Ничего другого не оставалось, только идти дальше. Скрепя сердцем оставили место, которое могло бы стать им приютом, но удача сейчас была не с ними. Богам здесь было не интересно. Может, и в самом деле, сейчас, они смотрели в какаю-то другую сторону.

Утром следующего дня Нирон сказал, что не может идти. Он еще пытался ползти, но в теле появилась слабость, начался жар. Пальцы на ногах посинели и сильно болели.

Акрон сидел рядом, и обреченно смотрел по сторонам. От голода и холода кружилась голова. Горы нависли над ними, но они уже не стояли, как раньше, на одном месте, они двигались, они качались из стороны в сторону, они подпрыгивали, и, завывая, летали над головой, как огромные черные птицы.

И в тот момент, когда, казалось, не осталось ни какой надежды, Акрон увидел треугольник далекого затерявшегося, среди горных вершин, жилища.

Это был шалаш – большой, целый, жилой. Акрон отчетливо видел дымок, и мерцающее марево, и человека с большой черной миской, который стоя на коленях, собирал в нее снег, чтоб растопить на огне. Видение показалось лишь на секунду и исчезло.

Акрон был уставшим, замерзшим и совершенно потерянным. Он не понял в какой стороне он видел шалаш. Голова кружилась, в глазах темнело, и последние четверть часа, он просто крутился на месте, пытаясь понять, где север, и где юг.

«На Востоке, – вдруг сказал он сам себе. – Я видел его на Востоке. Вон за тем холмом. Правильно, – пытался он собрать в кучу задубевшие мысли. – Я шел на Юг, и он появился слева… Слева, значит вон за тем холмом… Слева, значит на востоке».

Акрон пошел в ту сторону, но вдруг услышал глухой жалобный голос брата:

– Акрон, – окликнул он. – Акрон, ты ведь не оставишь меня?.. Акрон, прошу, не иди без меня… Мне страшно, Акрон.

– Ах да, конечно… – пробормотал Акрон, возвращаясь. – Ведь я не один…– вспомнил он. – Ведь мы вместе… Ведь мы всегда были вместе…Я не оставлю тебя…– твердил он, покачиваясь на нетвердых ногах. – Я никогда не брошу тебя, брат. – И, схватив Нирона под руки, он потащил его за собой. Тащил его за шкирку, тянул за рукава, и даже пытался взвалить на спину, но за весь день, они вряд ли одолели и пол круга. Шалаш больше не показывался.
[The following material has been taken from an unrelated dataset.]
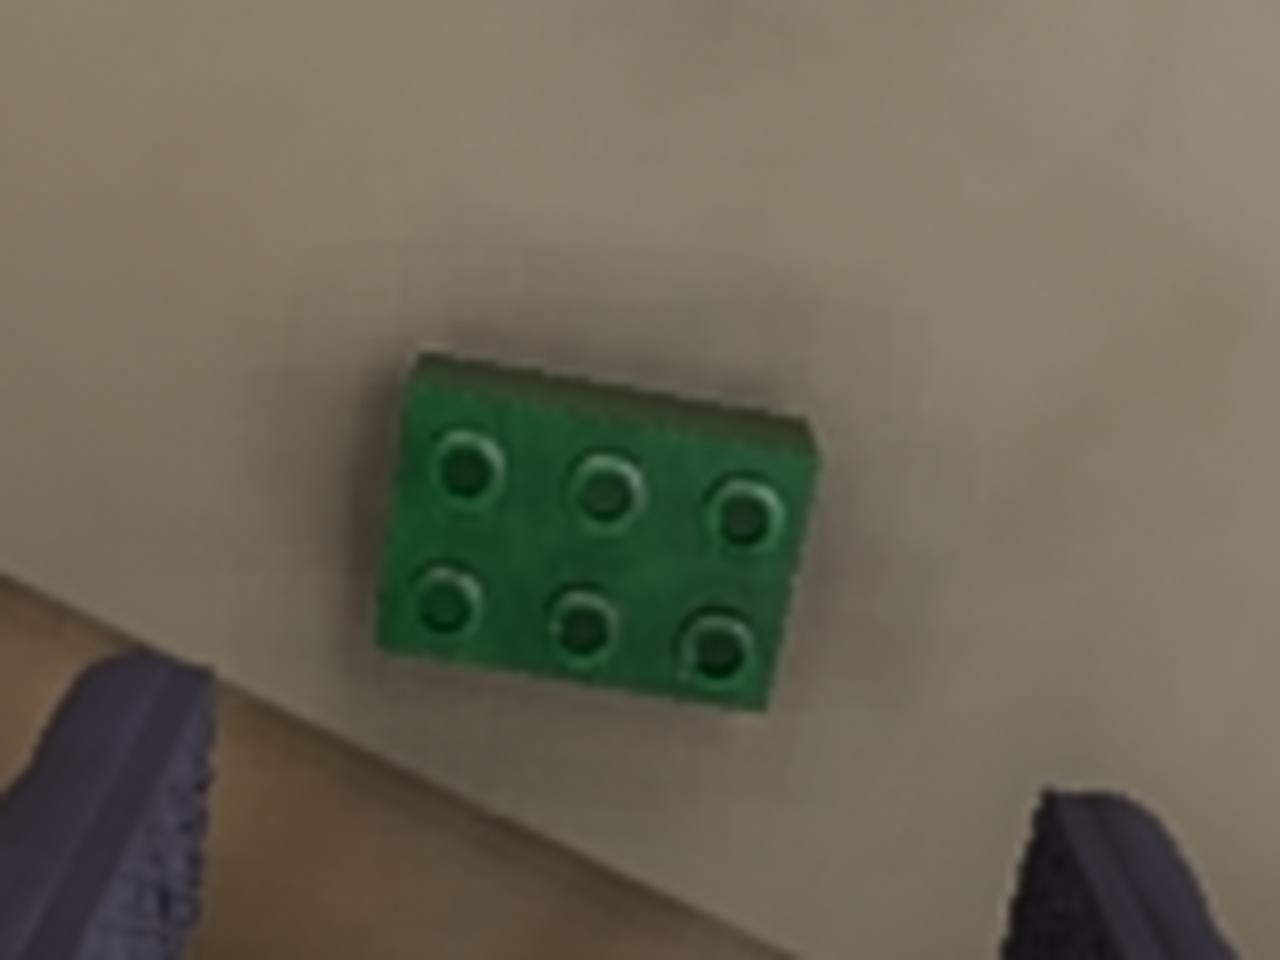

Ни тащить брата, ни идти самому сил больше не было. Нирон уснул, Акрон стал бить его по щекам, но он не просыпался. «Он больше не откроет глаз, – подумал Акрон. – Скоро сердце его остынет, но ему уже тепло. Гораздо теплее, чем мне». Он еще попробовал разбудить брата, растерев ему лицо, но это не помогло. Акрон лег рядом и стал смотреть на беспросветно-серое небо. «Может быть так даже и лучше, – решил он. – Великая судьба… Предназначение… Объединять, разъединять – какая разница? Все повторяется заново. Все это никому не надо. Охайра говорила, что все это ни для чего. Судьбы людей, и судьбы целых народов, это просто камни, которые катятся с горы. Катятся себе и катятся. Можно просто встать в сторонке и смотреть. Катятся себе и катятся. А зачем катятся?.. а почему? А потому что вниз… Какой простой ответ. Как все оказывается просто в смерти…»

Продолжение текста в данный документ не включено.